I fain would second her, strike to her stroke,
   As when she was by,
Aye, even from the ancient clamorous “Fall
Of Paris,” or “Battle of Prague” withal,
To the “Roving Minstrels,” or “Elfin Call”
      Sung soft as a sigh:
But upping ghosts press achefully,
And mute, mute, mute, you are for me!

Should I fling your polyphones, plaints, and quavers
   Afresh on the air,
Too quick would the small white shapes be here
Of the fellow twain of hands so dear;
And a black-tressed profile, and pale smooth ear;
      —Then how shall I bear
Such heavily-haunted harmony?
Nay: hushed, hushed, hushed you are for me!

“WHERE THREE ROADS JOINED”

Where three roads joined it was green and fair,
And over a gate was the sun-glazed sea,
And life laughed sweet when I halted there;
Yet there I never again would be.

I am sure those branchways are brooding now,
With a wistful blankness upon their face,
While the few mute passengers notice how
Spectre-beridden is the place;

Which nightly sighs like a laden soul,
And grieves that a pair, in bliss for a spell
Not far from thence, should have let it roll
Away from them down a plumbless well

While the phasm of him who fared starts up,
And of her who was waiting him sobs from near,
As they haunt there and drink the wormwood cup
They filled for themselves when their sky was clear.

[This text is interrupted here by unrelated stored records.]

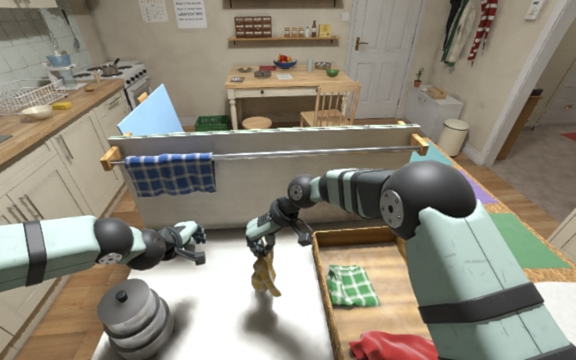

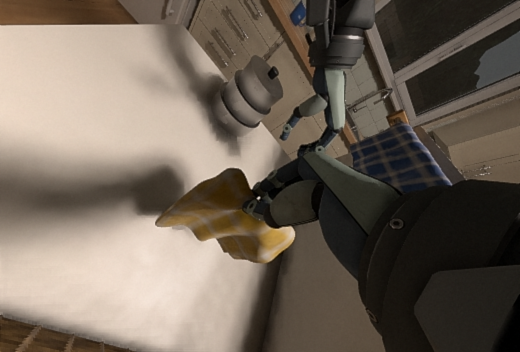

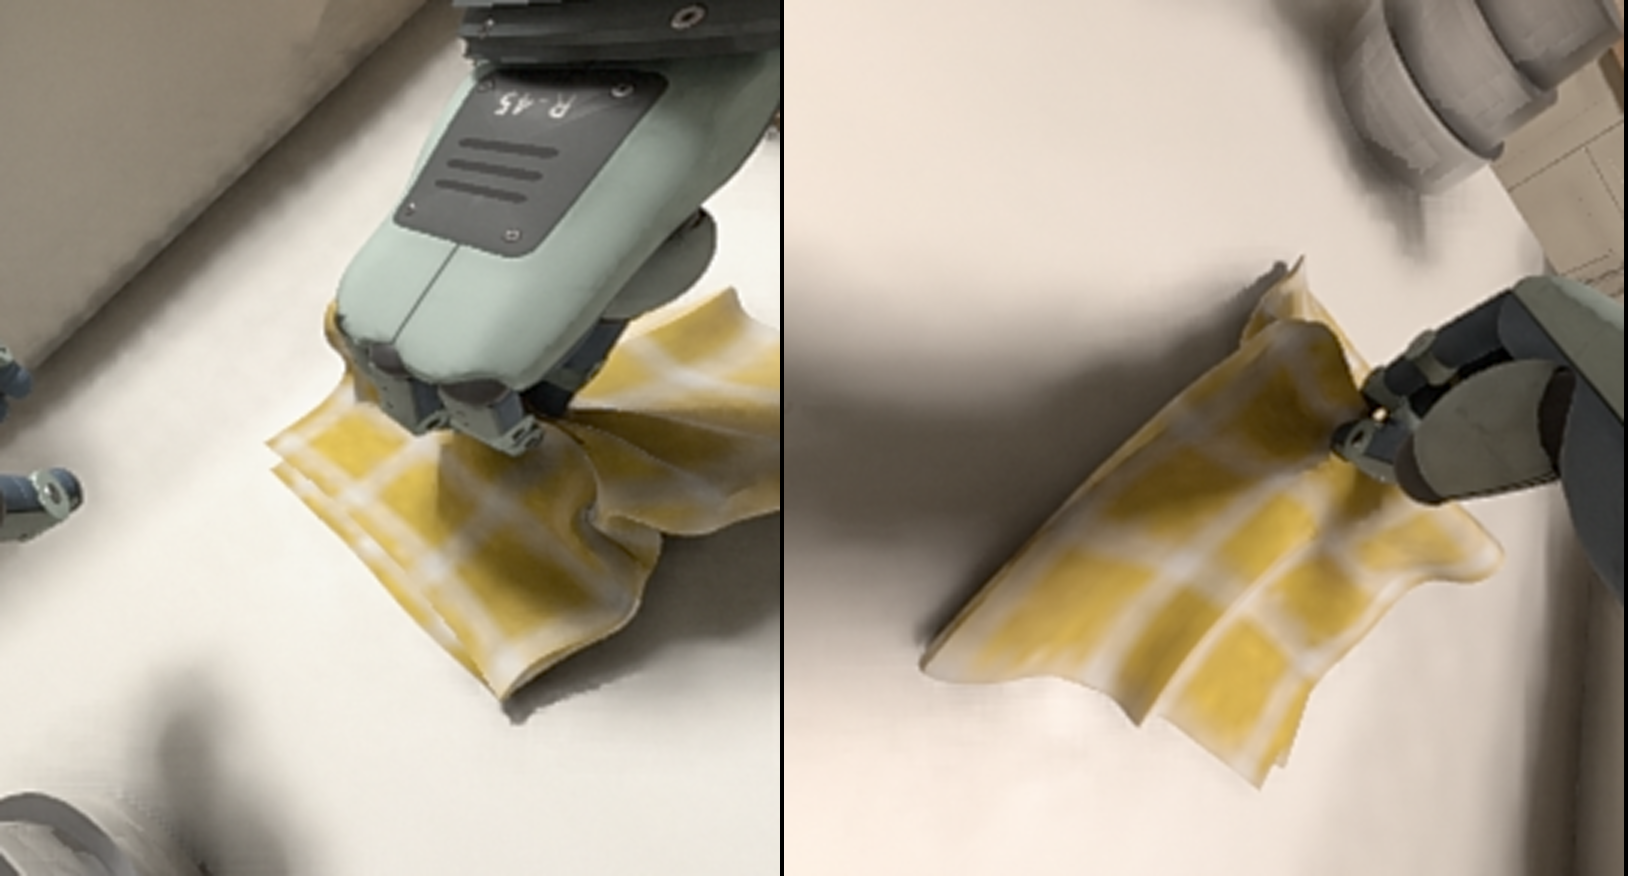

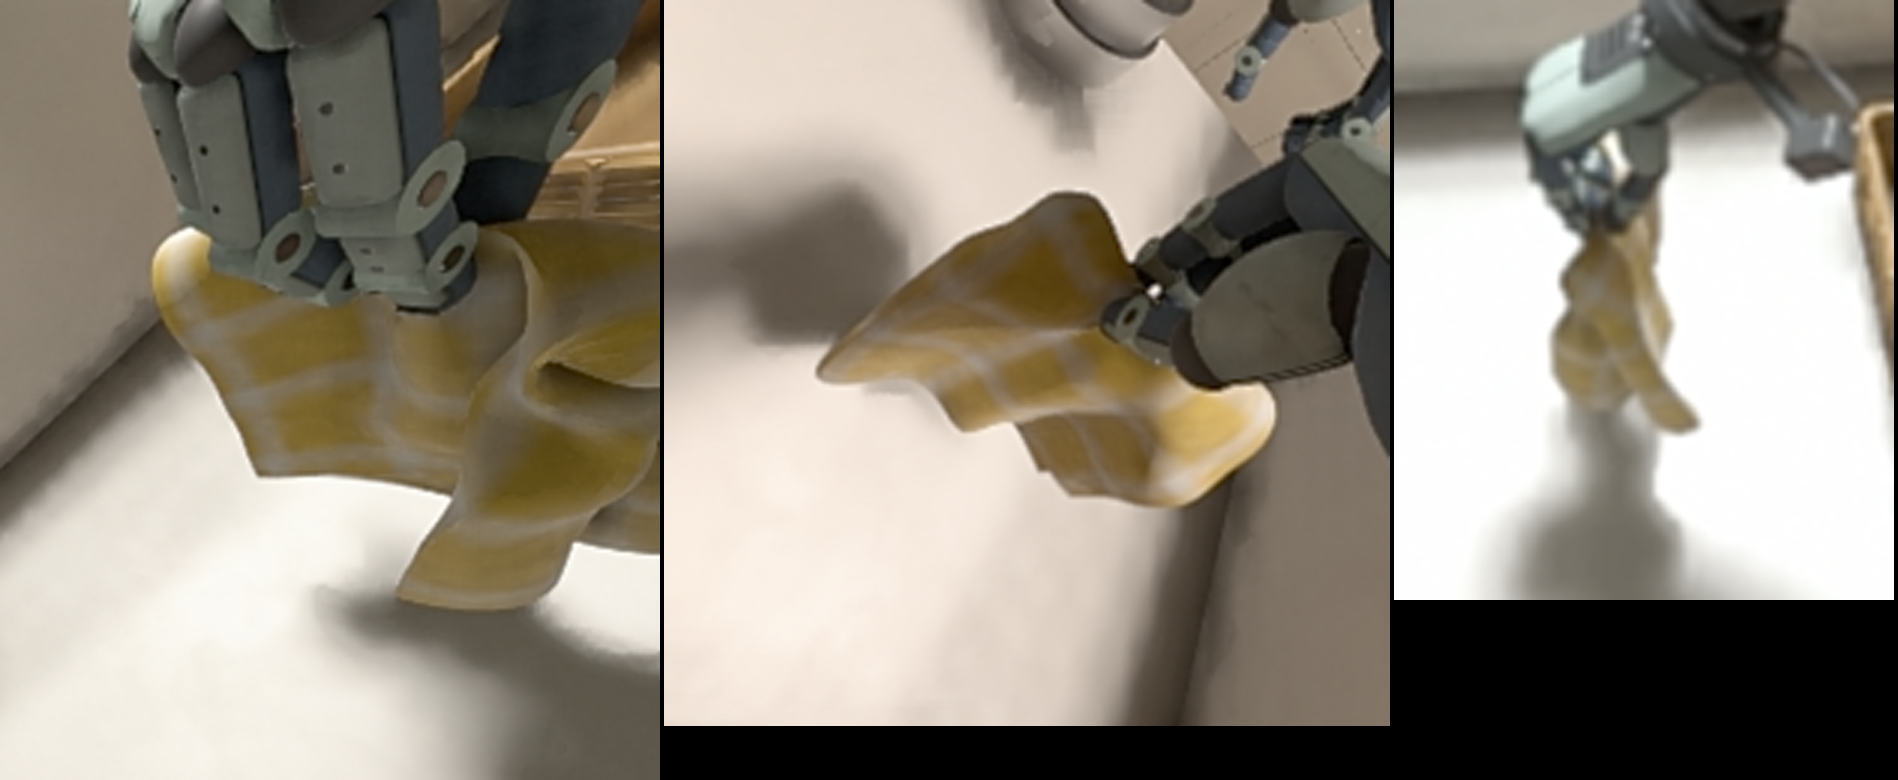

Yes, I see those roads—now rutted and bare,
While over the gate is no sun-glazed sea;
And though life laughed when I halted there,
It is where I never again would be.

“AND THERE WAS A GREAT CALM”
(ON THE SIGNING OF THE ARMISTICE, Nov. 11, 1918)

I

There had been years of Passion—scorching, cold,
And much Despair, and Anger heaving high,
Care whitely watching, Sorrows manifold,
Among the young, among the weak and old,
And the pensive Spirit of Pity whispered, “Why?”

II

Men had not paused to answer.  Foes distraught
Pierced the thinned peoples in a brute-like blindness,
Philosophies that sages long had taught,
And Selflessness, were as an unknown thought,
And “Hell!” and “Shell!” were yapped at Lovingkindness.

III

The feeble folk at home had grown full-used
To “dug-outs,” “snipers,” “Huns,” from the war-adept
In the mornings heard, and at evetides perused;
To day—dreamt men in millions, when they mused—
To nightmare-men in millions when they slept.

IV

Waking to wish existence timeless, null,
Sirius they watched above where armies fell;
He seemed to check his flapping when, in the lull
Of night a boom came thencewise, like the dull
Plunge of a stone dropped into some deep well.

V

So, when old hopes that earth was bettering slowly
Were dead and damned, there sounded “War is done!”
One morrow.  Said the bereft, and meek, and lowly,
“Will men some day be given to grace? yea, wholly,
And in good sooth, as our dreams used to run?”

VI

Breathless they paused.  Out there men raised their glance
To where had stood those poplars lank and lopped,
As they had raised it through the four years’ dance
Of Death in the now familiar flats of France;
And murmured, “Strange, this!  How?  All firing stopped?”

VII

Aye; all was hushed.  The about-to-fire fired not,
The aimed-at moved away in trance-lipped song.
One checkless regiment slung a clinching shot
And turned.  The Spirit of Irony smirked out, “What?
Spoil peradventures woven of Rage and Wrong?”

VIII

Thenceforth no flying fires inflamed the gray,
No hurtlings shook the dewdrop from the thorn,
No moan perplexed the mute bird on the spray;
Worn horses mused: “We are not whipped to-day”;
No weft-winged engines blurred the moon’s thin horn.

IX

Calm fell.  From Heaven distilled a clemency;
There was peace on earth, and silence in the sky;
Some could, some could not, shake off misery:
The Sinister Spirit sneered: “It had to be!”
And again the Spirit of Pity whispered, “Why?”

HAUNTING FINGERS
A PHANTASY IN A MUSEUM OF MUSICAL INSTRUMENTS

         “Are you awake,
      Comrades, this silent night?
   Well ’twere if all of our glossy gluey make
Lay in the damp without, and fell to fragments quite!”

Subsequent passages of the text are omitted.